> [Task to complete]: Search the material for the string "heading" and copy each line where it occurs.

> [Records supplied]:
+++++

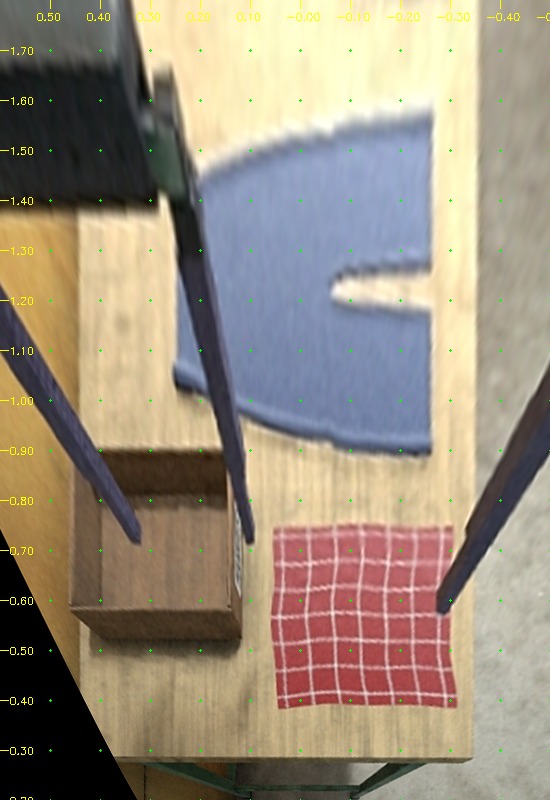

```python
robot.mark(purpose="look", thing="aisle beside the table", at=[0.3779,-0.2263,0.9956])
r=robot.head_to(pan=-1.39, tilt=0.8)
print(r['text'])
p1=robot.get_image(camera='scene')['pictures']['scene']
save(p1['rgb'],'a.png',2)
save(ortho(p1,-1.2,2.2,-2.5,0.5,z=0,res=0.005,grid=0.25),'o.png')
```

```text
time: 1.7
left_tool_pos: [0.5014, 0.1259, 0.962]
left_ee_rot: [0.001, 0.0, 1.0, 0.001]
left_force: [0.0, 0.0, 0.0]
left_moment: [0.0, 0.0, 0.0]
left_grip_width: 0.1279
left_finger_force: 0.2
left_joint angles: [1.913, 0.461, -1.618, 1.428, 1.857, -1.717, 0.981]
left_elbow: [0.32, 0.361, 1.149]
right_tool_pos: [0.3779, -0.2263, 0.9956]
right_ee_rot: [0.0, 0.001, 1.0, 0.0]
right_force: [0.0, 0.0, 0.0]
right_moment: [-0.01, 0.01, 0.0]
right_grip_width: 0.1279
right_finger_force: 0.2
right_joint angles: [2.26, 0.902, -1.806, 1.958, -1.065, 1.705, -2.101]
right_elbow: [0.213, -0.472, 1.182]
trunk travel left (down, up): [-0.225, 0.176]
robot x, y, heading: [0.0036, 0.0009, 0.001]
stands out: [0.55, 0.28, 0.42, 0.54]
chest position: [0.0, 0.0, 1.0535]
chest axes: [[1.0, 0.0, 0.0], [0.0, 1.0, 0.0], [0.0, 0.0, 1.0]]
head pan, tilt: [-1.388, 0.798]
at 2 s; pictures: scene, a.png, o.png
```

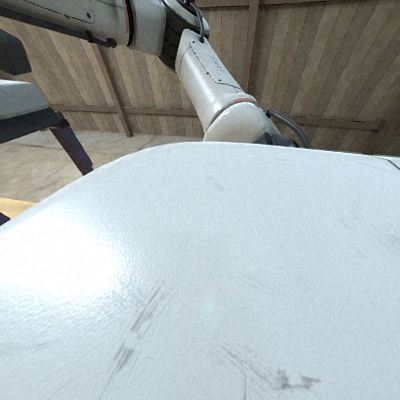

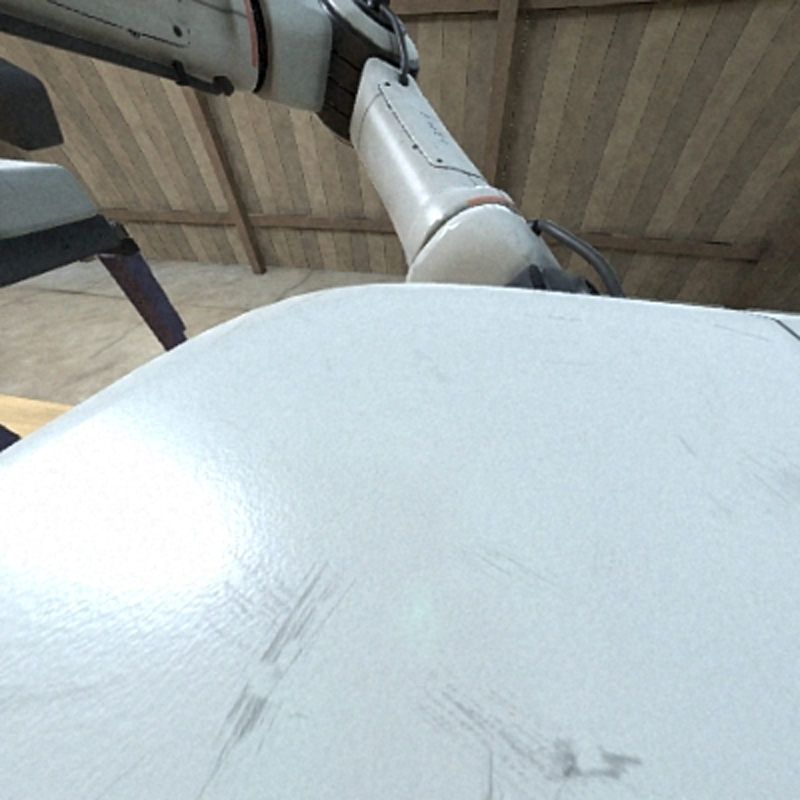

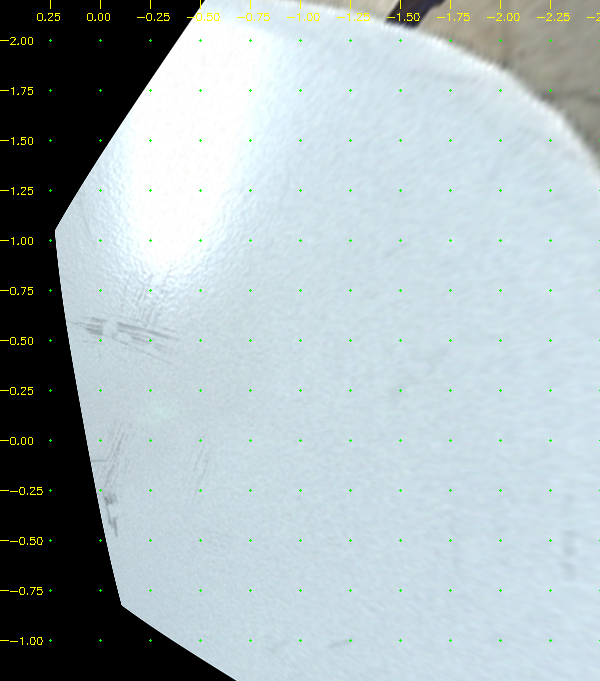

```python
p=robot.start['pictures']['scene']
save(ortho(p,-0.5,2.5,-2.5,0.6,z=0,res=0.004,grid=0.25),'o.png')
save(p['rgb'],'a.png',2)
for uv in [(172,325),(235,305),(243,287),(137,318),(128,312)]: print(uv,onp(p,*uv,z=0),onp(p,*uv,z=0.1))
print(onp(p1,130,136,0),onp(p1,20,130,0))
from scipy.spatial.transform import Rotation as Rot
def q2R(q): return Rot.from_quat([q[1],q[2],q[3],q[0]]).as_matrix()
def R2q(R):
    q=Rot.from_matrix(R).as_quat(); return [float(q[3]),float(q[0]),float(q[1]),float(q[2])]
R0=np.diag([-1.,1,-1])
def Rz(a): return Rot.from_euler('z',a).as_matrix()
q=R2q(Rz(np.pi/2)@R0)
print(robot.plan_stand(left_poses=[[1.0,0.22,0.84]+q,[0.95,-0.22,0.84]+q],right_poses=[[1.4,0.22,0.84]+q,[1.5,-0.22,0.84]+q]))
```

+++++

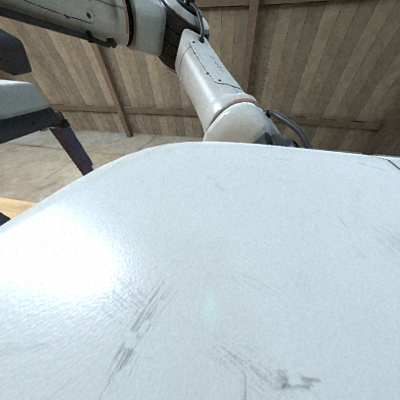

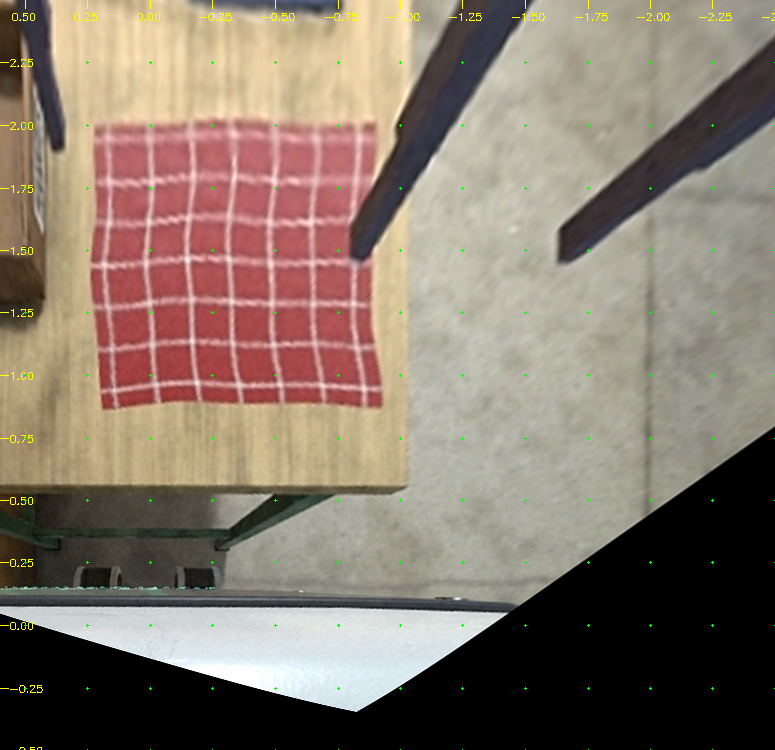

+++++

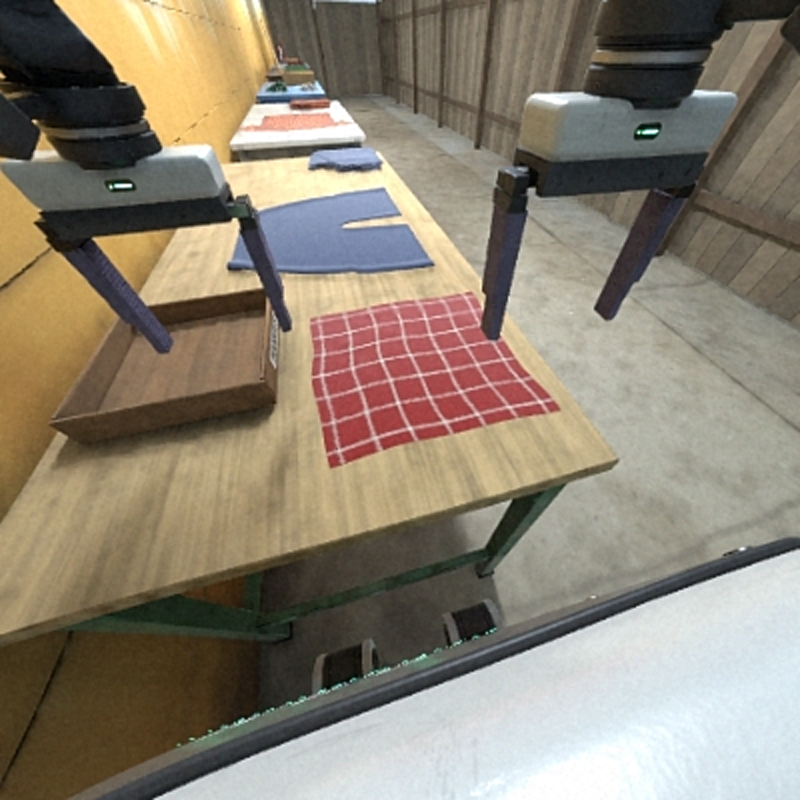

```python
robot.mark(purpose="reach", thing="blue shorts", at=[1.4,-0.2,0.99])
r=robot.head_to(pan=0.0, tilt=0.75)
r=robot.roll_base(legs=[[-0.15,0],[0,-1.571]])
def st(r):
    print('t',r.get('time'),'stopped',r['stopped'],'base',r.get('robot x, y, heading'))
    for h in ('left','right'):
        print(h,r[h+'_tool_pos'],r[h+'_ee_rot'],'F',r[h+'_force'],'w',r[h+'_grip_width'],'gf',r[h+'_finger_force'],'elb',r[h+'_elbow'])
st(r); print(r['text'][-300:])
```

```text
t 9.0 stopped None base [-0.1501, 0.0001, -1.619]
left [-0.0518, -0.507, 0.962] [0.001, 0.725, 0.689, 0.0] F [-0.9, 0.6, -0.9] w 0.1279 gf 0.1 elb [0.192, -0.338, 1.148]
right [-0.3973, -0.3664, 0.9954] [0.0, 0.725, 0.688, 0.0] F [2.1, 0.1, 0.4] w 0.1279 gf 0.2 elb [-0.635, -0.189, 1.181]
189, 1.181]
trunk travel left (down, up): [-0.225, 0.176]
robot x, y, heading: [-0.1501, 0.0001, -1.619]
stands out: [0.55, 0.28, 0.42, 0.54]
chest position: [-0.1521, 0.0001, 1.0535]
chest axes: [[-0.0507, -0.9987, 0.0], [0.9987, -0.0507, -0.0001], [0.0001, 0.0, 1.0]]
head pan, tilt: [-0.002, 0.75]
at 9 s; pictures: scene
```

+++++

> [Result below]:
robot x, y, heading: [0.0036, 0.0009, 0.001]
    print('t',r.get('time'),'stopped',r['stopped'],'base',r.get('robot x, y, heading'))
robot x, y, heading: [-0.1501, 0.0001, -1.619]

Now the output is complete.